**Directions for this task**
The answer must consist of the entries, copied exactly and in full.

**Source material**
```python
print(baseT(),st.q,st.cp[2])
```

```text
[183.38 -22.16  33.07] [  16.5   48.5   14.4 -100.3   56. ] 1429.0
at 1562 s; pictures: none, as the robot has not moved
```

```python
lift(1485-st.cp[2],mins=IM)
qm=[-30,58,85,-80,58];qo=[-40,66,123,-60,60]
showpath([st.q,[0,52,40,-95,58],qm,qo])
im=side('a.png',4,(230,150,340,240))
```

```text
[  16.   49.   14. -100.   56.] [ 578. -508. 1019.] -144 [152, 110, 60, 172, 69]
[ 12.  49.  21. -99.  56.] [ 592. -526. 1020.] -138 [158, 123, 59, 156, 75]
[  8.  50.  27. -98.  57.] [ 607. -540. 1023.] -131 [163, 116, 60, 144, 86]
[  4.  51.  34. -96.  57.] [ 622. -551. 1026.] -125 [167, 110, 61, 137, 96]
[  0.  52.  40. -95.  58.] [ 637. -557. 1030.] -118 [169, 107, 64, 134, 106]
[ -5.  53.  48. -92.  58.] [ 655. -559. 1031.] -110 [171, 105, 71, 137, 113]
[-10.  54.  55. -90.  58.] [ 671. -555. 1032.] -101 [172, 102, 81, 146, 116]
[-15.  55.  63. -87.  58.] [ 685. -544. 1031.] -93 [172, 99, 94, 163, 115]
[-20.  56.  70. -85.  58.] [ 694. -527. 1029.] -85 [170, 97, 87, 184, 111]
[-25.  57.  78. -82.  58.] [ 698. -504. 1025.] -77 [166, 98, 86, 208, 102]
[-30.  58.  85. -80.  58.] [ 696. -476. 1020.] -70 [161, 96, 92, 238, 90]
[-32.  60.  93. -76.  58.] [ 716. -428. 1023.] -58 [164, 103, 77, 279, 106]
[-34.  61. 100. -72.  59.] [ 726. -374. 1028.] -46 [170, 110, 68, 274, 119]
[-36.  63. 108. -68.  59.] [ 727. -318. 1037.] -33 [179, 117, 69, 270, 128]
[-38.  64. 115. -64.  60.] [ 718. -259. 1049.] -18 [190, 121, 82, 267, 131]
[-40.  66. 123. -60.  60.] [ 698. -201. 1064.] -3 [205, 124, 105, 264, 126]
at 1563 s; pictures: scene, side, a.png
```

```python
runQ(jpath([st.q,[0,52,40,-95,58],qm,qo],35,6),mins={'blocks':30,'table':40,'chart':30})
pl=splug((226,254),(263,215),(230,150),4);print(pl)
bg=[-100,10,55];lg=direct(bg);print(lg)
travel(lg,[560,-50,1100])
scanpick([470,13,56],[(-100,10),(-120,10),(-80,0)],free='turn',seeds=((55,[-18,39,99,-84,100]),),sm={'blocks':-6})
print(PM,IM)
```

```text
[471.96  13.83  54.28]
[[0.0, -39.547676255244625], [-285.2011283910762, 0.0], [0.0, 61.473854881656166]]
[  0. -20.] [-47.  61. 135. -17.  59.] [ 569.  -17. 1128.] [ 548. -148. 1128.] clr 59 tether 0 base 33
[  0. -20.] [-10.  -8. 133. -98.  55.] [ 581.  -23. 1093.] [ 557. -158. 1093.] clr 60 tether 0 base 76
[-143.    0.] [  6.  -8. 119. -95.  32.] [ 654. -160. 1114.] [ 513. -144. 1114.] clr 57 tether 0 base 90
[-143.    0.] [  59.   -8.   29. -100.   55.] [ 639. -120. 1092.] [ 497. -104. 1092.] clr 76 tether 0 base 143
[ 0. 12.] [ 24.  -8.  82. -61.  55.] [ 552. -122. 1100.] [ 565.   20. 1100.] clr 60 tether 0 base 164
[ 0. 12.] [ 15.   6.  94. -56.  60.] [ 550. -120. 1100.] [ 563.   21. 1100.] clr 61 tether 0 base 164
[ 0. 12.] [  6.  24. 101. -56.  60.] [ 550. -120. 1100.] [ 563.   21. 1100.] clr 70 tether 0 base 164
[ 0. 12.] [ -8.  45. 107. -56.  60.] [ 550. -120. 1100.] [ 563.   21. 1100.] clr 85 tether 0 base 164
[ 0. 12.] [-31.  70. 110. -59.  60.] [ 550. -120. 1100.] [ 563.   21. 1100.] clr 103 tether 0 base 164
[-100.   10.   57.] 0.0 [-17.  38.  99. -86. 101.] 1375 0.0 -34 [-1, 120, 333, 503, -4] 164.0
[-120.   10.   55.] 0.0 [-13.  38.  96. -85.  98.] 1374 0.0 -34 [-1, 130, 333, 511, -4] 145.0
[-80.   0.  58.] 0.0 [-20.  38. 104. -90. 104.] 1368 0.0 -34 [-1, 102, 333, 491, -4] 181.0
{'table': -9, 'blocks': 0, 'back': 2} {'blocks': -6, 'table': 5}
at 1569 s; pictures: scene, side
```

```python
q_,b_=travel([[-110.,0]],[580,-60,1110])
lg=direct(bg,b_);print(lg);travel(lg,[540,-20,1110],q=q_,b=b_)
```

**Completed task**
```python
print(baseT(),st.q,st.cp[2])
```

```text
[183.38 -22.16  33.07] [  16.5   48.5   14.4 -100.3   56. ] 1429.0
at 1562 s; pictures: none, as the robot has not moved
```

```python
lift(1485-st.cp[2],mins=IM)
qm=[-30,58,85,-80,58];qo=[-40,66,123,-60,60]
showpath([st.q,[0,52,40,-95,58],qm,qo])
im=side('a.png',4,(230,150,340,240))
```

```text
[  16.   49.   14. -100.   56.] [ 578. -508. 1019.] -144 [152, 110, 60, 172, 69]
[ 12.  49.  21. -99.  56.] [ 592. -526. 1020.] -138 [158, 123, 59, 156, 75]
[  8.  50.  27. -98.  57.] [ 607. -540. 1023.] -131 [163, 116, 60, 144, 86]
[  4.  51.  34. -96.  57.] [ 622. -551. 1026.] -125 [167, 110, 61, 137, 96]
[  0.  52.  40. -95.  58.] [ 637. -557. 1030.] -118 [169, 107, 64, 134, 106]
[ -5.  53.  48. -92.  58.] [ 655. -559. 1031.] -110 [171, 105, 71, 137, 113]
[-10.  54.  55. -90.  58.] [ 671. -555. 1032.] -101 [172, 102, 81, 146, 116]
[-15.  55.  63. -87.  58.] [ 685. -544. 1031.] -93 [172, 99, 94, 163, 115]
[-20.  56.  70. -85.  58.] [ 694. -527. 1029.] -85 [170, 97, 87, 184, 111]
[-25.  57.  78. -82.  58.] [ 698. -504. 1025.] -77 [166, 98, 86, 208, 102]
[-30.  58.  85. -80.  58.] [ 696. -476. 1020.] -70 [161, 96, 92, 238, 90]
[-32.  60.  93. -76.  58.] [ 716. -428. 1023.] -58 [164, 103, 77, 279, 106]
[-34.  61. 100. -72.  59.] [ 726. -374. 1028.] -46 [170, 110, 68, 274, 119]
[-36.  63. 108. -68.  59.] [ 727. -318. 1037.] -33 [179, 117, 69, 270, 128]
[-38.  64. 115. -64.  60.] [ 718. -259. 1049.] -18 [190, 121, 82, 267, 131]
[-40.  66. 123. -60.  60.] [ 698. -201. 1064.] -3 [205, 124, 105, 264, 126]
at 1563 s; pictures: scene, side, a.png
```

```python
runQ(jpath([st.q,[0,52,40,-95,58],qm,qo],35,6),mins={'blocks':30,'table':40,'chart':30})
pl=splug((226,254),(263,215),(230,150),4);print(pl)
bg=[-100,10,55];lg=direct(bg);print(lg)
travel(lg,[560,-50,1100])
scanpick([470,13,56],[(-100,10),(-120,10),(-80,0)],free='turn',seeds=((55,[-18,39,99,-84,100]),),sm={'blocks':-6})
print(PM,IM)
```

```text
[471.96  13.83  54.28]
[[0.0, -39.547676255244625], [-285.2011283910762, 0.0], [0.0, 61.473854881656166]]
[  0. -20.] [-47.  61. 135. -17.  59.] [ 569.  -17. 1128.] [ 548. -148. 1128.] clr 59 tether 0 base 33
[  0. -20.] [-10.  -8. 133. -98.  55.] [ 581.  -23. 1093.] [ 557. -158. 1093.] clr 60 tether 0 base 76
[-143.    0.] [  6.  -8. 119. -95.  32.] [ 654. -160. 1114.] [ 513. -144. 1114.] clr 57 tether 0 base 90
[-143.    0.] [  59.   -8.   29. -100.   55.] [ 639. -120. 1092.] [ 497. -104. 1092.] clr 76 tether 0 base 143
[ 0. 12.] [ 24.  -8.  82. -61.  55.] [ 552. -122. 1100.] [ 565.   20. 1100.] clr 60 tether 0 base 164
[ 0. 12.] [ 15.   6.  94. -56.  60.] [ 550. -120. 1100.] [ 563.   21. 1100.] clr 61 tether 0 base 164
[ 0. 12.] [  6.  24. 101. -56.  60.] [ 550. -120. 1100.] [ 563.   21. 1100.] clr 70 tether 0 base 164
[ 0. 12.] [ -8.  45. 107. -56.  60.] [ 550. -120. 1100.] [ 563.   21. 1100.] clr 85 tether 0 base 164
[ 0. 12.] [-31.  70. 110. -59.  60.] [ 550. -120. 1100.] [ 563.   21. 1100.] clr 103 tether 0 base 164
[-100.   10.   57.] 0.0 [-17.  38.  99. -86. 101.] 1375 0.0 -34 [-1, 120, 333, 503, -4] 164.0
[-120.   10.   55.] 0.0 [-13.  38.  96. -85.  98.] 1374 0.0 -34 [-1, 130, 333, 511, -4] 145.0
[-80.   0.  58.] 0.0 [-20.  38. 104. -90. 104.] 1368 0.0 -34 [-1, 102, 333, 491, -4] 181.0
{'table': -9, 'blocks': 0, 'back': 2} {'blocks': -6, 'table': 5}
at 1569 s; pictures: scene, side
```

```python
q_,b_=travel([[-110.,0]],[580,-60,1110])
lg=direct(bg,b_);print(lg);travel(lg,[540,-20,1110],q=q_,b=b_)
```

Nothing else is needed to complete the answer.